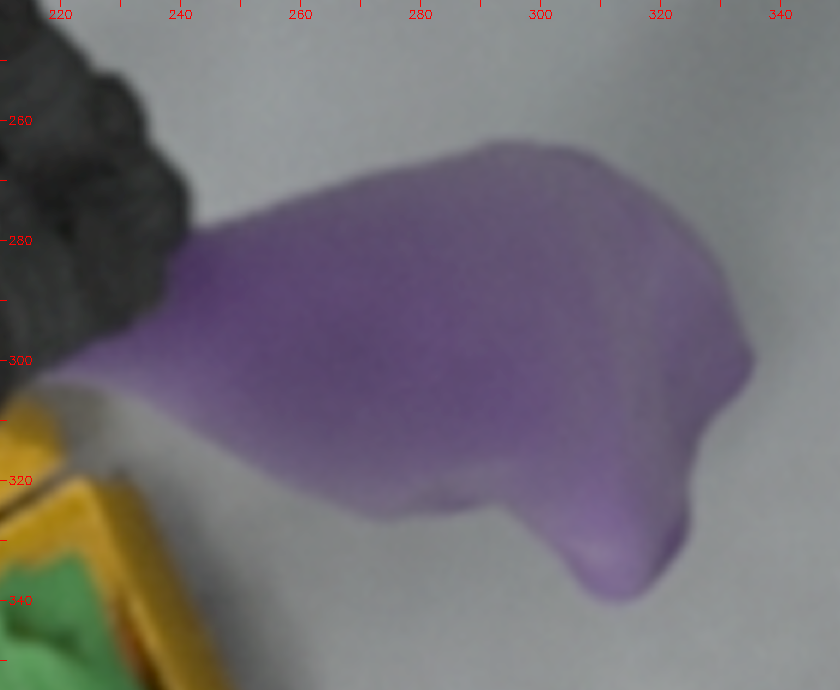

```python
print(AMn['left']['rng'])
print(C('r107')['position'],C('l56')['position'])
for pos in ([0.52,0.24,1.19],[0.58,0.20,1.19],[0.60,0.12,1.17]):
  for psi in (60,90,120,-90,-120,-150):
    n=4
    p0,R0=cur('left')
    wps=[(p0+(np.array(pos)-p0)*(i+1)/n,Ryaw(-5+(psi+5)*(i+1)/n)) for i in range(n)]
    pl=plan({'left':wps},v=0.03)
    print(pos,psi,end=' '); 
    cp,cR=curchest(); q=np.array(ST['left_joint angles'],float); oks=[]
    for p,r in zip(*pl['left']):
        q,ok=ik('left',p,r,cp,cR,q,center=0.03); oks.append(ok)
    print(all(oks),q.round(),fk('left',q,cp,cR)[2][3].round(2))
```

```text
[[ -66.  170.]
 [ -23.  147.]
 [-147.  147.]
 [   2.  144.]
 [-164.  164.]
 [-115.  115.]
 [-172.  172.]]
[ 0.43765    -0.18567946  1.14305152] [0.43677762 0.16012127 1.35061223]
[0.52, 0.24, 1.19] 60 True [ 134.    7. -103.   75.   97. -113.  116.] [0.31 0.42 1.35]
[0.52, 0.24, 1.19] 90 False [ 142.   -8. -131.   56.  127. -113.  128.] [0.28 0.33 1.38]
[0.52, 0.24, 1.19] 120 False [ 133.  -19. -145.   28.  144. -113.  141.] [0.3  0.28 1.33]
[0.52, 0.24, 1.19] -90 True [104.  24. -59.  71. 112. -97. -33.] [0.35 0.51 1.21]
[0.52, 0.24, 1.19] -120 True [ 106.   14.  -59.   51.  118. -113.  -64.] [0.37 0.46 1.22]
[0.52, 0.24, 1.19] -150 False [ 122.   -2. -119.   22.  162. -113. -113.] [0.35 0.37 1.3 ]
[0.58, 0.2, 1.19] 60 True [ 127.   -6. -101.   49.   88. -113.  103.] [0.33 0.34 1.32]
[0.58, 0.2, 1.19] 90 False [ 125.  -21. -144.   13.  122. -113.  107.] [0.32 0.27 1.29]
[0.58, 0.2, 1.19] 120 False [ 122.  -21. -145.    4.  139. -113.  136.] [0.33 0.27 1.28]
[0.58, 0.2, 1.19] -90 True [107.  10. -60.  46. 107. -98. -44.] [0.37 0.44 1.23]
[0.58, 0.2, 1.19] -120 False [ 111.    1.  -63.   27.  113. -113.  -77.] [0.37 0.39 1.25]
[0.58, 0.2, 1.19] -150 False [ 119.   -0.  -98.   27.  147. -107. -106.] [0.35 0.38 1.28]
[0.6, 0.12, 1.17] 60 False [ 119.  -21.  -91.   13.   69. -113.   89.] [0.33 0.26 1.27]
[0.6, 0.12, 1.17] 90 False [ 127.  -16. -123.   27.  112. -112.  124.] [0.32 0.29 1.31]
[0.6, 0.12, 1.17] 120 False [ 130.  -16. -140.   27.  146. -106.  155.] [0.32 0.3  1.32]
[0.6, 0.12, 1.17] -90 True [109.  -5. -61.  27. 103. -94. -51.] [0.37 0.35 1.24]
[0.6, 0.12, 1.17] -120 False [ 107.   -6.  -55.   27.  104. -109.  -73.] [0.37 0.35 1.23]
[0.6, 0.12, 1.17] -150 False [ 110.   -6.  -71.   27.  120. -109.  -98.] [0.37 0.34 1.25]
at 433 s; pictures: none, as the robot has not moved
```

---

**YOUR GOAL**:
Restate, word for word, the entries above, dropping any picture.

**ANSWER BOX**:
```python
print(AMn['left']['rng'])
print(C('r107')['position'],C('l56')['position'])
for pos in ([0.52,0.24,1.19],[0.58,0.20,1.19],[0.60,0.12,1.17]):
  for psi in (60,90,120,-90,-120,-150):
    n=4
    p0,R0=cur('left')
    wps=[(p0+(np.array(pos)-p0)*(i+1)/n,Ryaw(-5+(psi+5)*(i+1)/n)) for i in range(n)]
    pl=plan({'left':wps},v=0.03)
    print(pos,psi,end=' '); 
    cp,cR=curchest(); q=np.array(ST['left_joint angles'],float); oks=[]
    for p,r in zip(*pl['left']):
        q,ok=ik('left',p,r,cp,cR,q,center=0.03); oks.append(ok)
    print(all(oks),q.round(),fk('left',q,cp,cR)[2][3].round(2))
```

```text
[[ -66.  170.]
 [ -23.  147.]
 [-147.  147.]
 [   2.  144.]
 [-164.  164.]
 [-115.  115.]
 [-172.  172.]]
[ 0.43765    -0.18567946  1.14305152] [0.43677762 0.16012127 1.35061223]
[0.52, 0.24, 1.19] 60 True [ 134.    7. -103.   75.   97. -113.  116.] [0.31 0.42 1.35]
[0.52, 0.24, 1.19] 90 False [ 142.   -8. -131.   56.  127. -113.  128.] [0.28 0.33 1.38]
[0.52, 0.24, 1.19] 120 False [ 133.  -19. -145.   28.  144. -113.  141.] [0.3  0.28 1.33]
[0.52, 0.24, 1.19] -90 True [104.  24. -59.  71. 112. -97. -33.] [0.35 0.51 1.21]
[0.52, 0.24, 1.19] -120 True [ 106.   14.  -59.   51.  118. -113.  -64.] [0.37 0.46 1.22]
[0.52, 0.24, 1.19] -150 False [ 122.   -2. -119.   22.  162. -113. -113.] [0.35 0.37 1.3 ]
[0.58, 0.2, 1.19] 60 True [ 127.   -6. -101.   49.   88. -113.  103.] [0.33 0.34 1.32]
[0.58, 0.2, 1.19] 90 False [ 125.  -21. -144.   13.  122. -113.  107.] [0.32 0.27 1.29]
[0.58, 0.2, 1.19] 120 False [ 122.  -21. -145.    4.  139. -113.  136.] [0.33 0.27 1.28]
[0.58, 0.2, 1.19] -90 True [107.  10. -60.  46. 107. -98. -44.] [0.37 0.44 1.23]
[0.58, 0.2, 1.19] -120 False [ 111.    1.  -63.   27.  113. -113.  -77.] [0.37 0.39 1.25]
[0.58, 0.2, 1.19] -150 False [ 119.   -0.  -98.   27.  147. -107. -106.] [0.35 0.38 1.28]
[0.6, 0.12, 1.17] 60 False [ 119.  -21.  -91.   13.   69. -113.   89.] [0.33 0.26 1.27]
[0.6, 0.12, 1.17] 90 False [ 127.  -16. -123.   27.  112. -112.  124.] [0.32 0.29 1.31]
[0.6, 0.12, 1.17] 120 False [ 130.  -16. -140.   27.  146. -106.  155.] [0.32 0.3  1.32]
[0.6, 0.12, 1.17] -90 True [109.  -5. -61.  27. 103. -94. -51.] [0.37 0.35 1.24]
[0.6, 0.12, 1.17] -120 False [ 107.   -6.  -55.   27.  104. -109.  -73.] [0.37 0.35 1.23]
[0.6, 0.12, 1.17] -150 False [ 110.   -6.  -71.   27.  120. -109.  -98.] [0.37 0.34 1.25]
at 433 s; pictures: none, as the robot has not moved
```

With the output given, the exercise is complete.